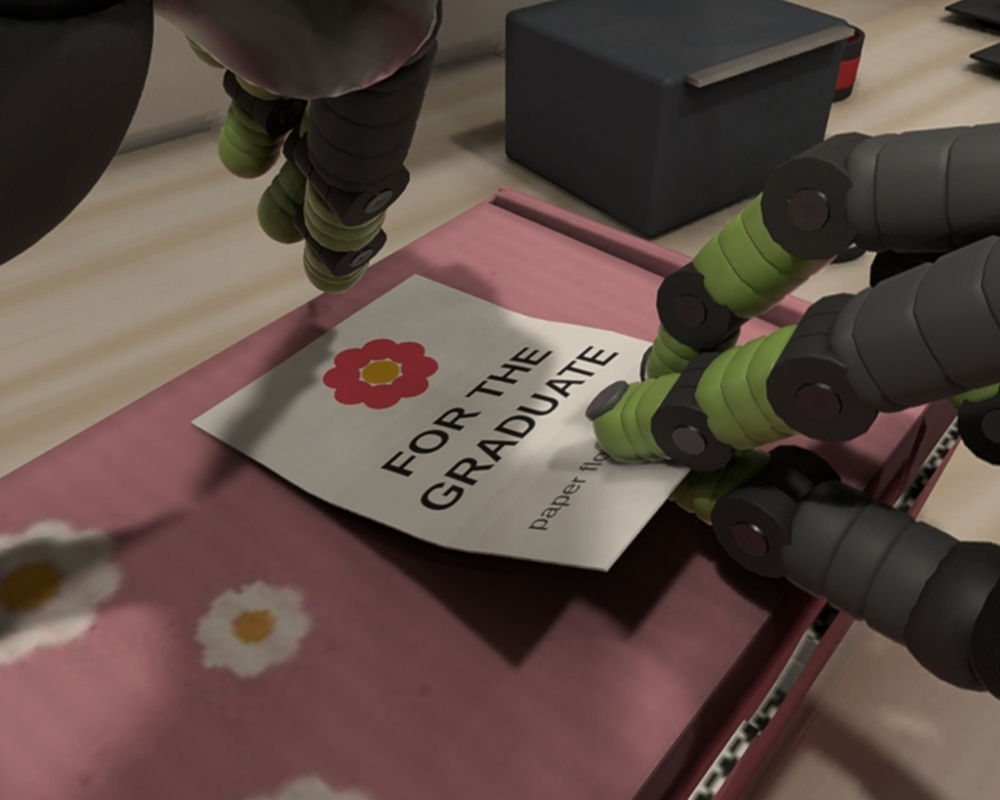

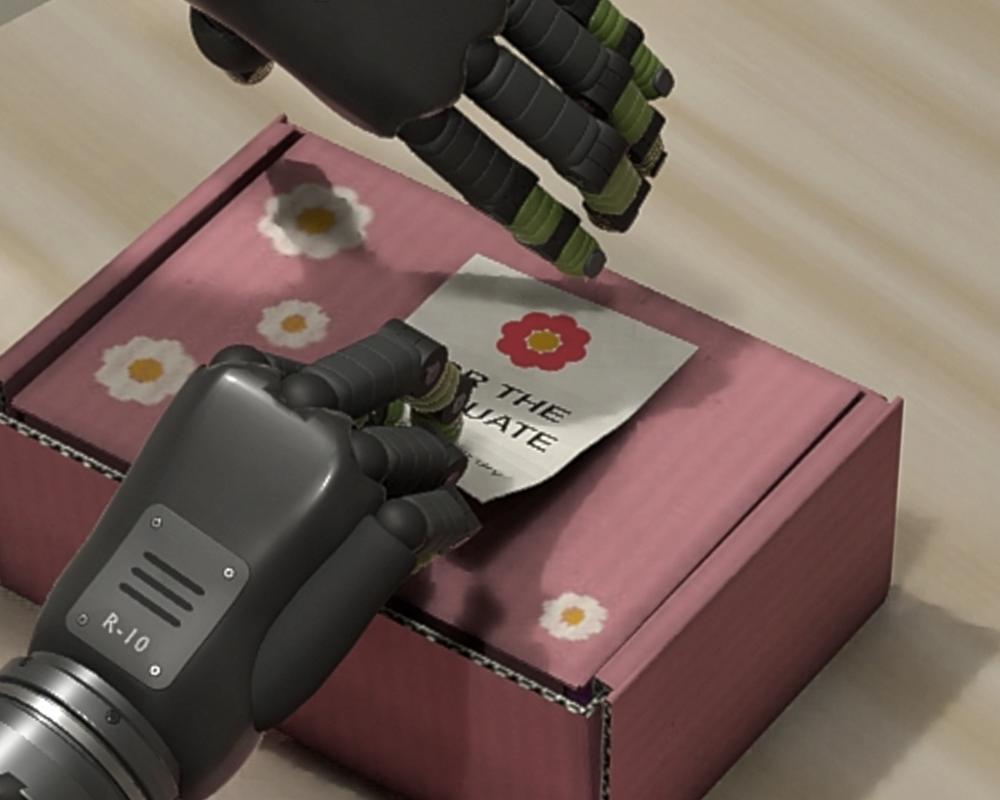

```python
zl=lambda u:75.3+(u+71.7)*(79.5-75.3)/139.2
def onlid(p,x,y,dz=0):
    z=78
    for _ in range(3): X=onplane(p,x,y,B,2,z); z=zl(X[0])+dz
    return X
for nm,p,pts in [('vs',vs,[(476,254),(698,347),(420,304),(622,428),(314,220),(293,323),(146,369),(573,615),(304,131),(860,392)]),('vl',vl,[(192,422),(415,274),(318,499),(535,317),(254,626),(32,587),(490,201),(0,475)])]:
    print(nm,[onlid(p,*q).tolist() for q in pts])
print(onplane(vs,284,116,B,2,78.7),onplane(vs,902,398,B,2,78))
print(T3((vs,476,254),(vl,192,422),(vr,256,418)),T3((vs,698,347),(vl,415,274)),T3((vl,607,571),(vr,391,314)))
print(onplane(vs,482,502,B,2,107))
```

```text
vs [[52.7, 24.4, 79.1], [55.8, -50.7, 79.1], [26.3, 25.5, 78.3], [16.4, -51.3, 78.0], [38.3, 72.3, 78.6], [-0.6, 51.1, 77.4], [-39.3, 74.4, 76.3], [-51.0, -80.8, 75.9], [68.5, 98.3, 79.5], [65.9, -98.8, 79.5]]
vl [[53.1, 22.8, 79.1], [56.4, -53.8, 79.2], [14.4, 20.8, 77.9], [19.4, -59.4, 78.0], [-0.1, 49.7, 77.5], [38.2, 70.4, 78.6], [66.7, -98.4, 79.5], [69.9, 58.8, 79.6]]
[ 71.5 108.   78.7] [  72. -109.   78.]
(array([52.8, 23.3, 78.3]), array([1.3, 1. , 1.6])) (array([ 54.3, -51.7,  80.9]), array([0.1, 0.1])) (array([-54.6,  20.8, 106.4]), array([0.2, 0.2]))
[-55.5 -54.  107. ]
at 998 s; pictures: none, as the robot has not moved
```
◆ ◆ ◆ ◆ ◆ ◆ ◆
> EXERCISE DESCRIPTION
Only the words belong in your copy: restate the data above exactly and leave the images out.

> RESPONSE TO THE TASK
```python
zl=lambda u:75.3+(u+71.7)*(79.5-75.3)/139.2
def onlid(p,x,y,dz=0):
    z=78
    for _ in range(3): X=onplane(p,x,y,B,2,z); z=zl(X[0])+dz
    return X
for nm,p,pts in [('vs',vs,[(476,254),(698,347),(420,304),(622,428),(314,220),(293,323),(146,369),(573,615),(304,131),(860,392)]),('vl',vl,[(192,422),(415,274),(318,499),(535,317),(254,626),(32,587),(490,201),(0,475)])]:
    print(nm,[onlid(p,*q).tolist() for q in pts])
print(onplane(vs,284,116,B,2,78.7),onplane(vs,902,398,B,2,78))
print(T3((vs,476,254),(vl,192,422),(vr,256,418)),T3((vs,698,347),(vl,415,274)),T3((vl,607,571),(vr,391,314)))
print(onplane(vs,482,502,B,2,107))
```

```text
vs [[52.7, 24.4, 79.1], [55.8, -50.7, 79.1], [26.3, 25.5, 78.3], [16.4, -51.3, 78.0], [38.3, 72.3, 78.6], [-0.6, 51.1, 77.4], [-39.3, 74.4, 76.3], [-51.0, -80.8, 75.9], [68.5, 98.3, 79.5], [65.9, -98.8, 79.5]]
vl [[53.1, 22.8, 79.1], [56.4, -53.8, 79.2], [14.4, 20.8, 77.9], [19.4, -59.4, 78.0], [-0.1, 49.7, 77.5], [38.2, 70.4, 78.6], [66.7, -98.4, 79.5], [69.9, 58.8, 79.6]]
[ 71.5 108.   78.7] [  72. -109.   78.]
(array([52.8, 23.3, 78.3]), array([1.3, 1. , 1.6])) (array([ 54.3, -51.7,  80.9]), array([0.1, 0.1])) (array([-54.6,  20.8, 106.4]), array([0.2, 0.2]))
[-55.5 -54.  107. ]
at 998 s; pictures: none, as the robot has not moved
```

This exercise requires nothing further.